Kansas views on due process, water plan, moving elections, Kochs, Medicaid fraud
04/21/2014 12:00 AM
08/08/2014 10:23 AM
Due process – It seems hard to imagine that it is all that difficult to fire a bad teacher. The modest protection offered now seemingly just requires an administrator to go through the same process any other employer should when dealing with a performance issue. If administrators have carefully documented performance failings and demonstrate a good-faith effort to correct them, they shouldn’t have any problem with a hearing officer. This “tenure” for Kansas public school teachers is not some special lifetime job security. It seemingly just is a good employment practice.

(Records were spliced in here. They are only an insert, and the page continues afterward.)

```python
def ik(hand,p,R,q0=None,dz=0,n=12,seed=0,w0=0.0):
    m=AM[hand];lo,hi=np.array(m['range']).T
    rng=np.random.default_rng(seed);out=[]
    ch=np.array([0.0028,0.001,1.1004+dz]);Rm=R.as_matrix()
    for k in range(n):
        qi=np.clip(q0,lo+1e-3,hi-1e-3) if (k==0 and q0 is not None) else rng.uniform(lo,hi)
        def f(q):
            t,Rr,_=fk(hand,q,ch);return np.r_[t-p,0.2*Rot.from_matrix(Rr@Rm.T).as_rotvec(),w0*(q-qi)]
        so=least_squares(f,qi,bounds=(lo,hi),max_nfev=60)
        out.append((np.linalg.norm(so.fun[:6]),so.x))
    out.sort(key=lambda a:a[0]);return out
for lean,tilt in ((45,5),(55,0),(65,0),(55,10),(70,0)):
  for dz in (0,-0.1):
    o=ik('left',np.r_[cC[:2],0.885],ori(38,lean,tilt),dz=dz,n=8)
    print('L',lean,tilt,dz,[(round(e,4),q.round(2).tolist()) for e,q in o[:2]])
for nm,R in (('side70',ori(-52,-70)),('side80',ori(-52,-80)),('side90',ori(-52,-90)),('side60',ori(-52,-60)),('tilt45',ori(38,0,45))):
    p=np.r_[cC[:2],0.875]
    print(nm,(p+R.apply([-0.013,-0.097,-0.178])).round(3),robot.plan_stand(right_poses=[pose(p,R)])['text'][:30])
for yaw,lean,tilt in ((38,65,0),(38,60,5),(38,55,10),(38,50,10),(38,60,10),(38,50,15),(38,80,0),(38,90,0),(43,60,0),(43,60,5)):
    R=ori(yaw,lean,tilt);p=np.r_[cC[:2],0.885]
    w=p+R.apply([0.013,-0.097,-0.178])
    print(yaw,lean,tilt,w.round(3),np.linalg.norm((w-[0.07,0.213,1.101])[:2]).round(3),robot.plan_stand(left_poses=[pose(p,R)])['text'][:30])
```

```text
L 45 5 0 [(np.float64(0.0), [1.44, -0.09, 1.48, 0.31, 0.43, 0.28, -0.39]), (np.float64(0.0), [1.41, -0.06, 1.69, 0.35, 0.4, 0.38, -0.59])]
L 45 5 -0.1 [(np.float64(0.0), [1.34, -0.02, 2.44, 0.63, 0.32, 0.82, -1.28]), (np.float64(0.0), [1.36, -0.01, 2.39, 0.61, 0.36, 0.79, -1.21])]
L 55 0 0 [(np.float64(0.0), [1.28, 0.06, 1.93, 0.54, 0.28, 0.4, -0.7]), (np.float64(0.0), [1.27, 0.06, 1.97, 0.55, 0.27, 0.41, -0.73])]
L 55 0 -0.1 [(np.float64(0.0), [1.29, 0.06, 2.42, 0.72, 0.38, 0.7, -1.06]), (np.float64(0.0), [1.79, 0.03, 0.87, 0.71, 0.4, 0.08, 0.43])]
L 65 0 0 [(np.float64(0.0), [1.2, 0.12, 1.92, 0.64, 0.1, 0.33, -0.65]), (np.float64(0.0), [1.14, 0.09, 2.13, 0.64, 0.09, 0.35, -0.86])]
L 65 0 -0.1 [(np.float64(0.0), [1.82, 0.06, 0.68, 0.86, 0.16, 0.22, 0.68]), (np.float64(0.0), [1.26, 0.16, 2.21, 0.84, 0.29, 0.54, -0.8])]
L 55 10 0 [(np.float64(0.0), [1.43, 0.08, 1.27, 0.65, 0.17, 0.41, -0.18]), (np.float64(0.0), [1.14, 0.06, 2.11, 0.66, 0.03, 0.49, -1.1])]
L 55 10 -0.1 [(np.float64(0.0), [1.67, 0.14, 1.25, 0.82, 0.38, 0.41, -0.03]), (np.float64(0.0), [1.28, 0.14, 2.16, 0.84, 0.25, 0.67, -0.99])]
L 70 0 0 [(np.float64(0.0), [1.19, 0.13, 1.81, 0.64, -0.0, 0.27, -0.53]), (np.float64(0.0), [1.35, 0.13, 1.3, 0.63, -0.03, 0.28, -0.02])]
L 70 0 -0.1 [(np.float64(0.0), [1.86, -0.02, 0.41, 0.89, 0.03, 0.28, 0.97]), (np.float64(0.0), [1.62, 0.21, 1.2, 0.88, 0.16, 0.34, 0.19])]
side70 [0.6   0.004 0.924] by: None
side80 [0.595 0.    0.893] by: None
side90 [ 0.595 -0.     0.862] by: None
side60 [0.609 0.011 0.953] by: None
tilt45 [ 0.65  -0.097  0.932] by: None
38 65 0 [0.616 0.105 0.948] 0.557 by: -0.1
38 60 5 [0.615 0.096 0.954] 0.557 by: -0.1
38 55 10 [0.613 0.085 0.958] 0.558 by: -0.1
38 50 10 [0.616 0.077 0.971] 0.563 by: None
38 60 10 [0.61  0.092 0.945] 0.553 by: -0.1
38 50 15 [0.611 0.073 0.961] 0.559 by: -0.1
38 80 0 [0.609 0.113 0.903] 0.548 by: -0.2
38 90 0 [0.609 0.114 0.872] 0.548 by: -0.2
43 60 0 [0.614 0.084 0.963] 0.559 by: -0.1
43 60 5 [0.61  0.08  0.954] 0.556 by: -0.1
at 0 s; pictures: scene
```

Water plan – Gov. Sam Brownback is right about one thing. Kansas needs to begin to plan for its future water supply, now. The governor called for action last fall on a 50-year “Vision for the Future of Water in Kansas.” The Kansas Water Office has been scouring the state for input for this vision. Getting the job done, however, will take a bipartisan readiness to act on the part of legislators and governors now and in the future.
Winfield Daily Courier
Moving elections – One of the legislative efforts that some observers think may resurface during the wrap-up session that begins April 30 is a bill that would move local elections for school board and city offices from April to November. This is a bad idea that didn’t get any better as it moved through the Kansas Legislature. Legislators should leave this issue alone.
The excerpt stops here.